In what seems a logical business move but perhaps not a good trust-engendering move, a handful of biologics contract manufacturers are applying what they have learned making other companies’ biopharma products to developing their own proprietary pipelines.
Some CMOs, it turns out, have been using their manufacturing capacity not only to produce revenues but also to accumulate and polish the know-how to develop their own proprietary drugs.
One example is Biovest International, which is developing Biovax ID, an autologous therapeutic cancer vaccine for non-Hodgkin lymphoma. Biovest, a contract manufacturer, was selected in the early 90s by the NCI to develop the vaccine under a CRADA.
To date, Biovest and the NCI have completed three clinical trials including a Phase III study establishing the therapeutic vaccine’s safety and efficacy for the treatment of indolent follicular non-Hodgkin lymphoma.

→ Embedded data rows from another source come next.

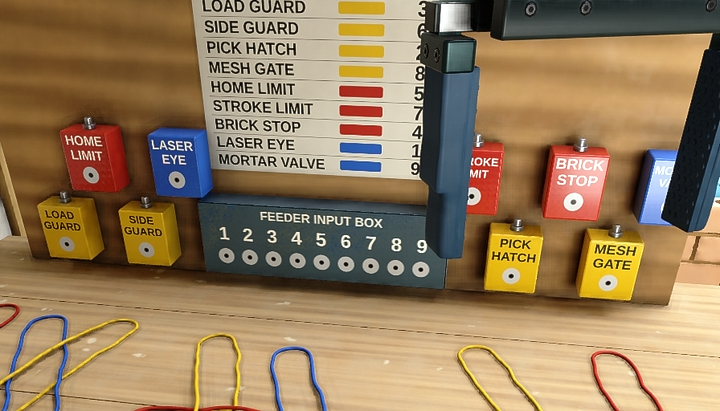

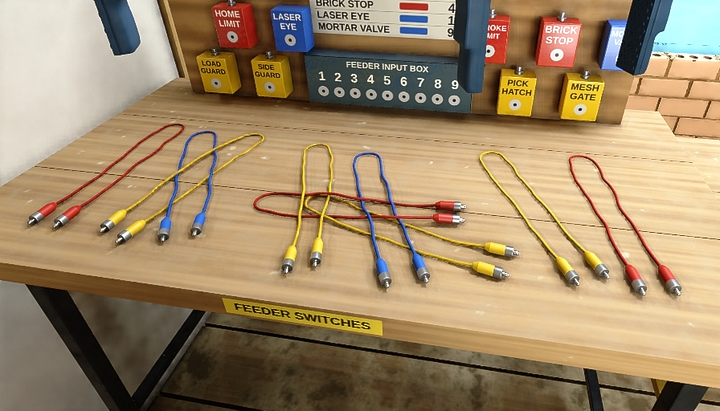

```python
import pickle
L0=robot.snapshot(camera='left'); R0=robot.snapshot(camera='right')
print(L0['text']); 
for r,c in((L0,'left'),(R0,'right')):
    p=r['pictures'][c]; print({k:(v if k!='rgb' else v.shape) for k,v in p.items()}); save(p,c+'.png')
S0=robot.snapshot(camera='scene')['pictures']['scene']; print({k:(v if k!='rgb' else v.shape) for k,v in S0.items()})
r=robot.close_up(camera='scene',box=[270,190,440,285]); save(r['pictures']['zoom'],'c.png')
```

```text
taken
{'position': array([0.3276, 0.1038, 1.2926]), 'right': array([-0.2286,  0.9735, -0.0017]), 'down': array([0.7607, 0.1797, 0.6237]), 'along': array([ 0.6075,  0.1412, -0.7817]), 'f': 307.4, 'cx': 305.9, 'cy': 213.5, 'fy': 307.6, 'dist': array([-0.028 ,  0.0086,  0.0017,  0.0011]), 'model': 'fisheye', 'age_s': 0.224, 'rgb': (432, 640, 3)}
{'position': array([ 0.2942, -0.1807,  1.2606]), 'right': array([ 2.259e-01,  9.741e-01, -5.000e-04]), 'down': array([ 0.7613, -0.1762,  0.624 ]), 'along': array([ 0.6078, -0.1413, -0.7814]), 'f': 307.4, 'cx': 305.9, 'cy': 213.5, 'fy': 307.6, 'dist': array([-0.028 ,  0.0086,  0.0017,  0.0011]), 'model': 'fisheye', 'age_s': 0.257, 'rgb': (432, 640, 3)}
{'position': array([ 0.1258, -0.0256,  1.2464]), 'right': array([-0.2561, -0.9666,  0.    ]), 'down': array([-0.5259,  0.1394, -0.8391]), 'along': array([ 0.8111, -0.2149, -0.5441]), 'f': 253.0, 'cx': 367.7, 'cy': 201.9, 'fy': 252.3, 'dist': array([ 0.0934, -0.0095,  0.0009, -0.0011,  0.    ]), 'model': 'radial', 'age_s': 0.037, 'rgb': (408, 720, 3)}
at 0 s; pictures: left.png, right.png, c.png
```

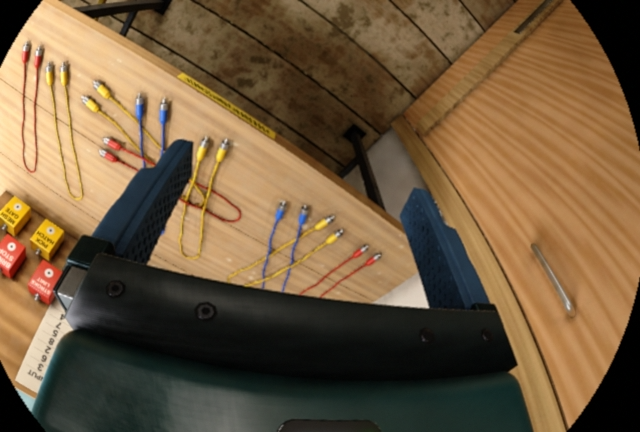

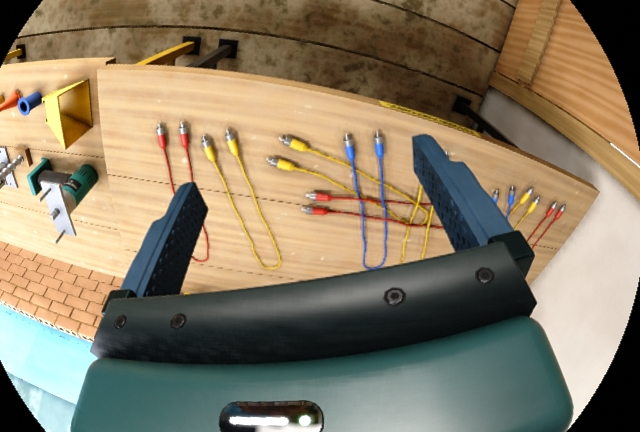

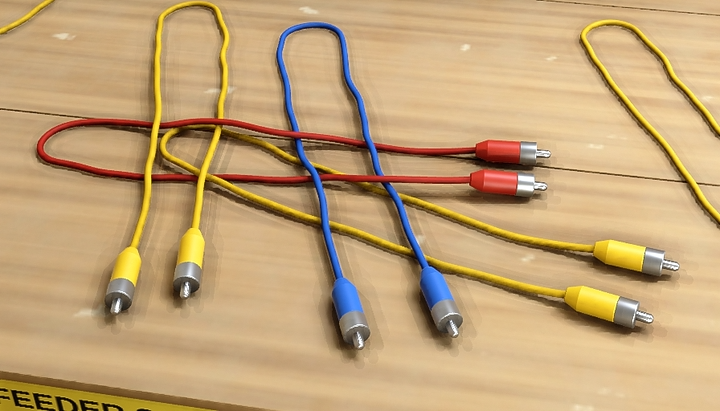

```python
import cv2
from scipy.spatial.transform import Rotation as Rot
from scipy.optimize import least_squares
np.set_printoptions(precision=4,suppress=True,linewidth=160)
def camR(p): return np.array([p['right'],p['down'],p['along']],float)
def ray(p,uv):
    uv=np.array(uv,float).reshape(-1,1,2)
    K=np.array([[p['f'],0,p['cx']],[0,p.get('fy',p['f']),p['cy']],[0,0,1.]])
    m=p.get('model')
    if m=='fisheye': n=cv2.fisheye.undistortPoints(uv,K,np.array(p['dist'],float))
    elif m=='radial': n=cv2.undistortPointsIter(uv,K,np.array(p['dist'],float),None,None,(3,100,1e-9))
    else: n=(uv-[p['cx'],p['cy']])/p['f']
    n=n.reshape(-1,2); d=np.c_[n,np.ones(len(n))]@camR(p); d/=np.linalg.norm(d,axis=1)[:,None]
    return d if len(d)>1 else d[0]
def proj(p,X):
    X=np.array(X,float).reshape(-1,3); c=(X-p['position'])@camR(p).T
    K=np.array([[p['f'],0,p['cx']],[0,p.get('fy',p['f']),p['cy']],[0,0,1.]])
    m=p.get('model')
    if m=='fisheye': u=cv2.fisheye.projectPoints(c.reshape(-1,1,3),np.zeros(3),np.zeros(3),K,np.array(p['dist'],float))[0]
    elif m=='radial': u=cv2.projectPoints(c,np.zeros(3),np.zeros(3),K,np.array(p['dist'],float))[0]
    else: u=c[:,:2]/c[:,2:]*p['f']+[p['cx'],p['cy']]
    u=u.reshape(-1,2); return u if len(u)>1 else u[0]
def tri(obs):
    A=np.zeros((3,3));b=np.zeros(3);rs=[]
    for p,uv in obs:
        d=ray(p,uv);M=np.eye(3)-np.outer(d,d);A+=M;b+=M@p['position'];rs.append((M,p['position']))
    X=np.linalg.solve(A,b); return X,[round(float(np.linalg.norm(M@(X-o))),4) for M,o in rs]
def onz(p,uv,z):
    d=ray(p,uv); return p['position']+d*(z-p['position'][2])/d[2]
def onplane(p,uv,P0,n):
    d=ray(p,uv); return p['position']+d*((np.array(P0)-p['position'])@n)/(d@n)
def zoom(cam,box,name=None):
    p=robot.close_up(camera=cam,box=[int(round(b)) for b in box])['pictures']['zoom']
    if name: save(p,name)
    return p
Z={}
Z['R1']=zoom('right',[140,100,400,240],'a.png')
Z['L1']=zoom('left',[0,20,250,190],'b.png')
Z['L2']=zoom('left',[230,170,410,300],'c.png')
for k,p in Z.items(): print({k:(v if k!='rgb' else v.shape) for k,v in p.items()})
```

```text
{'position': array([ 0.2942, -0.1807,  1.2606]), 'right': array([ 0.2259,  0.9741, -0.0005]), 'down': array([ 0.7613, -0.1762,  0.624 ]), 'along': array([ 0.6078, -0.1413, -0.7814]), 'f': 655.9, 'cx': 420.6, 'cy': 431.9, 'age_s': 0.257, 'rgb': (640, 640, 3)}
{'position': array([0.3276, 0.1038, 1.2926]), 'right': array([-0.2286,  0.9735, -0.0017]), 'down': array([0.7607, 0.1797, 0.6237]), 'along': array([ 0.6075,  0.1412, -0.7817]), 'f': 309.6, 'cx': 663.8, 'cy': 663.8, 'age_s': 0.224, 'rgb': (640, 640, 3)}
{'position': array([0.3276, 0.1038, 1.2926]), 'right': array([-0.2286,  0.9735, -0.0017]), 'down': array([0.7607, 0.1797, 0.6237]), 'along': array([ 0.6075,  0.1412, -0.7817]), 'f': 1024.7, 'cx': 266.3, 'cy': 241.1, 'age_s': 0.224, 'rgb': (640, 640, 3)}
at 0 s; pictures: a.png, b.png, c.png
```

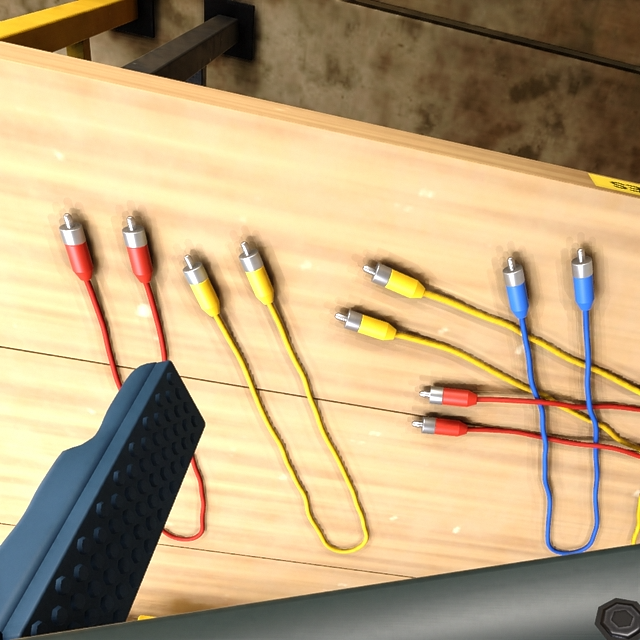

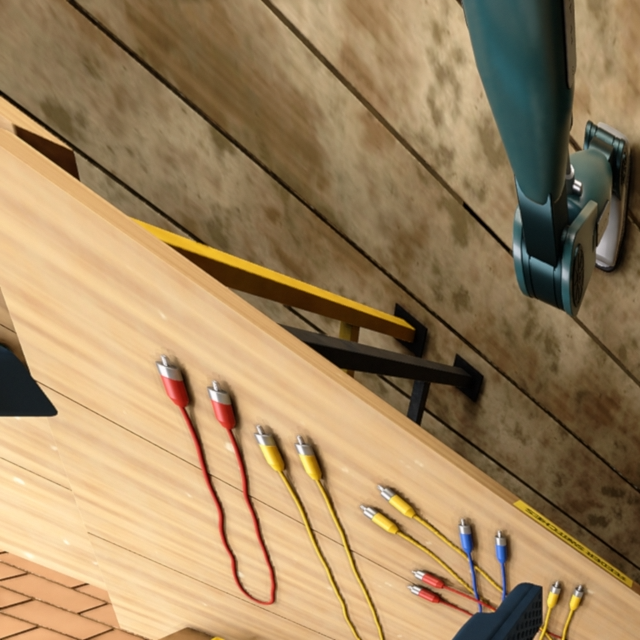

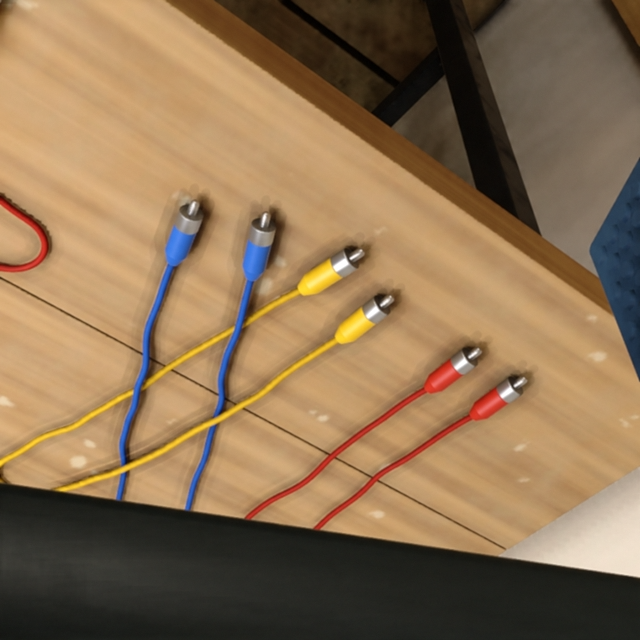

On June 20 of this year, Biovest announced that it had submitted notification to the European Medicines Agency informing the agency of its intent to file a Marketing Authorization Application (MAA) seeking approval in the European Union for BiovaxID. Upon approval, BiovaxID would be the first cancer vaccine available in Europe for lymphoma patients.
According to Douglas W. Calder, vp, strategic planning & capital markets, “Biovest’s founding core competency is in providing GMP cell culture biomanufacturing solutions for virtually every kind of protein product including therapeutics and diagnostics.”
“With over three decades of experience in contract manufacturing, we’ve managed every aspect of the life cycle for protein drug production for thousands of clients, and this business unit has provided Biovest with not only a source of revenues to help support our own proprietary cancer vaccine development, but more importantly with what we believe are the most innovative cell culture instruments and production techniques for the manufacture of vaccines and cell-based products, including autologous personalized medicines.”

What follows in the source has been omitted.